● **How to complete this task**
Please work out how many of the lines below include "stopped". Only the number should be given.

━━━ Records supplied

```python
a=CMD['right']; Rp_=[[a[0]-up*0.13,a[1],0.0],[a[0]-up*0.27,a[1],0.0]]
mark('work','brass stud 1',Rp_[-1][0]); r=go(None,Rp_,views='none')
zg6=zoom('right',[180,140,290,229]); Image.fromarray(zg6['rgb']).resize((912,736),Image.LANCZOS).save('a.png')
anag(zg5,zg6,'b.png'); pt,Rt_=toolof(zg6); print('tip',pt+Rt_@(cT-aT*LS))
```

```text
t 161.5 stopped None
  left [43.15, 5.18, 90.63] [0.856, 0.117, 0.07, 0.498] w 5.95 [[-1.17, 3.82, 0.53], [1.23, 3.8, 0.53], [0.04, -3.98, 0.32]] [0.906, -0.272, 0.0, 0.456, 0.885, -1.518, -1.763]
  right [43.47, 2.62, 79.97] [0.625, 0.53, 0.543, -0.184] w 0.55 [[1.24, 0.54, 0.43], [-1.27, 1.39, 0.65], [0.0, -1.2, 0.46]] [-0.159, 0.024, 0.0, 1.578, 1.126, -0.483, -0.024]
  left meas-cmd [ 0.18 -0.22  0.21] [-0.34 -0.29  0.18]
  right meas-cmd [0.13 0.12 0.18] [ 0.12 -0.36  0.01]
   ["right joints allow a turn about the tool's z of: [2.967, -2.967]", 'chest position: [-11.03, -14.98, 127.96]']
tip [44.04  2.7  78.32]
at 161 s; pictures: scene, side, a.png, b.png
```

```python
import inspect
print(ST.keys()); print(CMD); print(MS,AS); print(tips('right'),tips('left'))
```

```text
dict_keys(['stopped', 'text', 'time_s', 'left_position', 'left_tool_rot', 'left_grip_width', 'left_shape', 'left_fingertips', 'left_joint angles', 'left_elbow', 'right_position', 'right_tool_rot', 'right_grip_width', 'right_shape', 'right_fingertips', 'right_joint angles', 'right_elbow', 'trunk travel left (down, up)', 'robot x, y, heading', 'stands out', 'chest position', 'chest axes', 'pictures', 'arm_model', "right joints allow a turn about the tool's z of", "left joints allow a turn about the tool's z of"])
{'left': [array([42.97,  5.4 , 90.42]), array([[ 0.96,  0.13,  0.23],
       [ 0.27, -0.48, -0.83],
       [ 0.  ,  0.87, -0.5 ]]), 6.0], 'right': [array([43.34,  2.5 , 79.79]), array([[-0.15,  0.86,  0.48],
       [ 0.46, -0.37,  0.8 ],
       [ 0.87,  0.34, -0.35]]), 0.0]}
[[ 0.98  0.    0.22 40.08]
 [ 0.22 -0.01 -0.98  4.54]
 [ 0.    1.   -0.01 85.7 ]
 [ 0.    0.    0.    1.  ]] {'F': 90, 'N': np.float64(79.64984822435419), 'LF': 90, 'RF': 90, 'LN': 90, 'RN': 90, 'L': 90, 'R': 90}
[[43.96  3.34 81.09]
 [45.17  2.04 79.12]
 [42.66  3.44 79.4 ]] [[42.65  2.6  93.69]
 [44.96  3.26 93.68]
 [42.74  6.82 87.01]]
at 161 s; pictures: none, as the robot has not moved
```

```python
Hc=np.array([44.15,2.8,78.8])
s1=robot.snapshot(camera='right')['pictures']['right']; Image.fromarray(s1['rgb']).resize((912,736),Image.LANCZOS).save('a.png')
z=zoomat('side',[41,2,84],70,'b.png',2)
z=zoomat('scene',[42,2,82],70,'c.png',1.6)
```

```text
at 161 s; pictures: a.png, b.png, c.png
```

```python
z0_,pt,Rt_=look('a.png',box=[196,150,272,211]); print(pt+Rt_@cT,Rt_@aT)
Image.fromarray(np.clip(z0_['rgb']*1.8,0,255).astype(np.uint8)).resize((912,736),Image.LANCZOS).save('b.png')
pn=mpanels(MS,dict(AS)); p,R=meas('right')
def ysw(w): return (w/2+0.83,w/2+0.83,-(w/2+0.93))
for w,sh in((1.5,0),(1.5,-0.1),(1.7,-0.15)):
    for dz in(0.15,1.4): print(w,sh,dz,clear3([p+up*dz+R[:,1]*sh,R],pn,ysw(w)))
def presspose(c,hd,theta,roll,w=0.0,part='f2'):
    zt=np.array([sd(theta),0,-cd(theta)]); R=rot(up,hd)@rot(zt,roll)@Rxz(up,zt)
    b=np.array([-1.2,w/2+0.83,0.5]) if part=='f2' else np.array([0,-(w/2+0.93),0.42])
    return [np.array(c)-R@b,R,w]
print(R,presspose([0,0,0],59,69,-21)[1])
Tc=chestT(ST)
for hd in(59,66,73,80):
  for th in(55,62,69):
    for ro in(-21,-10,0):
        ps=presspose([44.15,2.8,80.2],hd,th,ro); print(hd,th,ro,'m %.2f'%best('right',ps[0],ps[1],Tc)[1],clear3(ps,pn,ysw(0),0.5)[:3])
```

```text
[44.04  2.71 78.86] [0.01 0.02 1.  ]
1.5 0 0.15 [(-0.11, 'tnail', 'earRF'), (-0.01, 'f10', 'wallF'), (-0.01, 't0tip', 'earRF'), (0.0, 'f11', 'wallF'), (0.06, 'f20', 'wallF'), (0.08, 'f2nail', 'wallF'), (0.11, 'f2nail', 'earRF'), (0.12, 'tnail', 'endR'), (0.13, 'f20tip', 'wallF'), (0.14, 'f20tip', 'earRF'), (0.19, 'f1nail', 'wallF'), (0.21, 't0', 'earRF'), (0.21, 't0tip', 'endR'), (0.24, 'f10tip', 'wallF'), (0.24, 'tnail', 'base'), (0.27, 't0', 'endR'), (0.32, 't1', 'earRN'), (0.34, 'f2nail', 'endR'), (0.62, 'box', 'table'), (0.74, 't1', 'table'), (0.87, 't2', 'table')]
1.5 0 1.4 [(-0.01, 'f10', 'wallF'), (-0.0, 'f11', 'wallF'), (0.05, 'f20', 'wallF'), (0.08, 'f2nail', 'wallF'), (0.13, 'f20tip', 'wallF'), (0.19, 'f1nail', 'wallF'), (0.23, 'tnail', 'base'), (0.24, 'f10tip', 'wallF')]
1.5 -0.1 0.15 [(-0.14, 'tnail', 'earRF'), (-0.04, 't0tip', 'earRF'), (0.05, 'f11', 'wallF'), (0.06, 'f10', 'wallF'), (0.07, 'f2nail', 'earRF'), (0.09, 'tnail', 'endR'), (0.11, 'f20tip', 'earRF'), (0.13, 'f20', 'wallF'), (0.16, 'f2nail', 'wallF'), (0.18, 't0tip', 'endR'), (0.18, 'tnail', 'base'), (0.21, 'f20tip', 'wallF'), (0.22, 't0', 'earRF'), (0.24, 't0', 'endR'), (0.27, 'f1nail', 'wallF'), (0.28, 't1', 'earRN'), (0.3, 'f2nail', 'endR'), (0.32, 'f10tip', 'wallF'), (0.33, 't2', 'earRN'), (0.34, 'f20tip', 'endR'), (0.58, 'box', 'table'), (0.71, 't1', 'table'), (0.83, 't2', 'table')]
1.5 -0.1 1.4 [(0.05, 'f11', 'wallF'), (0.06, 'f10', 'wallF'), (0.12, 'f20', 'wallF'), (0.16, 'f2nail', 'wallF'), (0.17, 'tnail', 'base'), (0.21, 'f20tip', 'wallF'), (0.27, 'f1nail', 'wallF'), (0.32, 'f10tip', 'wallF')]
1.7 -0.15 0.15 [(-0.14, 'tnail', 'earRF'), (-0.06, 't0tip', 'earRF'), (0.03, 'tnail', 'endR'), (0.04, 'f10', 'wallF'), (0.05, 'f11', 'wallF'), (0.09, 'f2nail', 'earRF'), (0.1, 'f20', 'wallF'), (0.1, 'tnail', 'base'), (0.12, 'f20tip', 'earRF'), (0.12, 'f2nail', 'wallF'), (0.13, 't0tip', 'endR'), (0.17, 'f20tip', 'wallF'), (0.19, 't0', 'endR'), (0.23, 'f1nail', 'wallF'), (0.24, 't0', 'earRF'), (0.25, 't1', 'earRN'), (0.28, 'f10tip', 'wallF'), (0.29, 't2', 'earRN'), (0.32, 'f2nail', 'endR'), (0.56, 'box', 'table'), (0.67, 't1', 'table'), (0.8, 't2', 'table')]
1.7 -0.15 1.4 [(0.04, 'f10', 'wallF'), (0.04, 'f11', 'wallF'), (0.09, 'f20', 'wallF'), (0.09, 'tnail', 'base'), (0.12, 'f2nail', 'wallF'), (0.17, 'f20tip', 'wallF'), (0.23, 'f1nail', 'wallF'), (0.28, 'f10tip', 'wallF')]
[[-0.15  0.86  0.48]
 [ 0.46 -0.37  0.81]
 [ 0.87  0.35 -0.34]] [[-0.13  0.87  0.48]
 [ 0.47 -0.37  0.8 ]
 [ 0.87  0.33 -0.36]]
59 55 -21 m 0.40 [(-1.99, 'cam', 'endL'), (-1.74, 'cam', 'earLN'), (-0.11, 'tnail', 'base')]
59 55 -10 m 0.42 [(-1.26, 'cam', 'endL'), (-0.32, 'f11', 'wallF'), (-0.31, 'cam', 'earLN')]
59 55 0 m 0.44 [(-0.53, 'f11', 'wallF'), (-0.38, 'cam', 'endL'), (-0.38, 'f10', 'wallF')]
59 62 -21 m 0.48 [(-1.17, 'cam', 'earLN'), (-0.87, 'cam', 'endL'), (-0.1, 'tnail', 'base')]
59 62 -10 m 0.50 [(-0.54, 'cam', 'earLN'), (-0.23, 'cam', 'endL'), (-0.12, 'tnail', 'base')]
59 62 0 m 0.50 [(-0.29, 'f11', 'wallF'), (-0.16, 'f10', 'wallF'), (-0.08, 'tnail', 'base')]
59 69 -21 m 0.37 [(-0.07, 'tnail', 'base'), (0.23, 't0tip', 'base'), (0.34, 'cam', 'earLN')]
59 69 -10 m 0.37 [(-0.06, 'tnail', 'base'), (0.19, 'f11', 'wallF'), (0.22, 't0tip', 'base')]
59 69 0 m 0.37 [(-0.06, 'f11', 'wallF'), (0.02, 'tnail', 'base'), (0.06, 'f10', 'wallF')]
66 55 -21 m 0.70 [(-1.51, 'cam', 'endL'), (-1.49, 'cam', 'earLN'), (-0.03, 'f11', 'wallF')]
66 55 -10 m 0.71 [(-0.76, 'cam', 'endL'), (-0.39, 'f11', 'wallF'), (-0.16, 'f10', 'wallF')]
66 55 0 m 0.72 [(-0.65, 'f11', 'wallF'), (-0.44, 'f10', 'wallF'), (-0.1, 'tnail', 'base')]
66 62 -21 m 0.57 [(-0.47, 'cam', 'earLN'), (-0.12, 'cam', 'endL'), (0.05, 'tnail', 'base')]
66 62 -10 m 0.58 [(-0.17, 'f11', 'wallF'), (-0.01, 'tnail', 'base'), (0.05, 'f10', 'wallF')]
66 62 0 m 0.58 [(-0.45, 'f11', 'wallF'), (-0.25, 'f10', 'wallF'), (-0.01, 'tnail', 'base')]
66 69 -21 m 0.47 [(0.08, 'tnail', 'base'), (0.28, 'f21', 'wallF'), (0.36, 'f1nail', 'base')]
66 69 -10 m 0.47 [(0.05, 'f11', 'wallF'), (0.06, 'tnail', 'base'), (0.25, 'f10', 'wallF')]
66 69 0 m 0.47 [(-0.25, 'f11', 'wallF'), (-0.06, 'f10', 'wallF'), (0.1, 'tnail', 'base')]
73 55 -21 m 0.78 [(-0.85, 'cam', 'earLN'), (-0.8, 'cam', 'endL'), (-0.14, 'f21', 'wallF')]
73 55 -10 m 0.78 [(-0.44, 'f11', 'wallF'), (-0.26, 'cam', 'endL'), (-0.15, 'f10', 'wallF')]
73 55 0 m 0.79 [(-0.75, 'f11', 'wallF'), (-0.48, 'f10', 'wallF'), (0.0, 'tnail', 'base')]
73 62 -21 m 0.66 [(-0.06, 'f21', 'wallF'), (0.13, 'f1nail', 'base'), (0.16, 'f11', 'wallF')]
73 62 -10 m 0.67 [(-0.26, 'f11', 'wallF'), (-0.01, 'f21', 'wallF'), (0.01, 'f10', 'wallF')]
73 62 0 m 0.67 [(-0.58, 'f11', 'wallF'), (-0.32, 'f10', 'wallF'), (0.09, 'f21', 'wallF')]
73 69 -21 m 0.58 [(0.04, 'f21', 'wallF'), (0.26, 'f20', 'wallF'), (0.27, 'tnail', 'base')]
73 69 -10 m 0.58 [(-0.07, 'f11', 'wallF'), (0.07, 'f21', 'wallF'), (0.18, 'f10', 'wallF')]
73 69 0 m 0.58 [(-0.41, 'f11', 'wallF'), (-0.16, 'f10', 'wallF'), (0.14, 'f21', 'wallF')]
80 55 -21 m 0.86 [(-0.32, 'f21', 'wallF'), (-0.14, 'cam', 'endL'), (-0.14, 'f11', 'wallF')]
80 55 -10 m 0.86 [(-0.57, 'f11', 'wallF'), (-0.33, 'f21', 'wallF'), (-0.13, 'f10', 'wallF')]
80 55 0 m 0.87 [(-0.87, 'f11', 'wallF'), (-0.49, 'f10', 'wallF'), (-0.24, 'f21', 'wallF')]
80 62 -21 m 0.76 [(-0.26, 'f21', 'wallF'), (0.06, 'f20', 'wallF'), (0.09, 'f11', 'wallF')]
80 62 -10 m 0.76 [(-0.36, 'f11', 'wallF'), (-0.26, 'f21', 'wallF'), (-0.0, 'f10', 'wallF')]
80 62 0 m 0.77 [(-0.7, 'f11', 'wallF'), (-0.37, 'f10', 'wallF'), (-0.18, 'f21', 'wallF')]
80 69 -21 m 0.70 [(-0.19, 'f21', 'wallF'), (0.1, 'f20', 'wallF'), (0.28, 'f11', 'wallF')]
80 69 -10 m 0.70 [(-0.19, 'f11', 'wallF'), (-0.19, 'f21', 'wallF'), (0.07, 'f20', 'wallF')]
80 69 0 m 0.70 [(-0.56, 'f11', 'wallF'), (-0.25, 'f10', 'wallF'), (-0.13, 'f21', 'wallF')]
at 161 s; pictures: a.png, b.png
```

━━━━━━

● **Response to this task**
2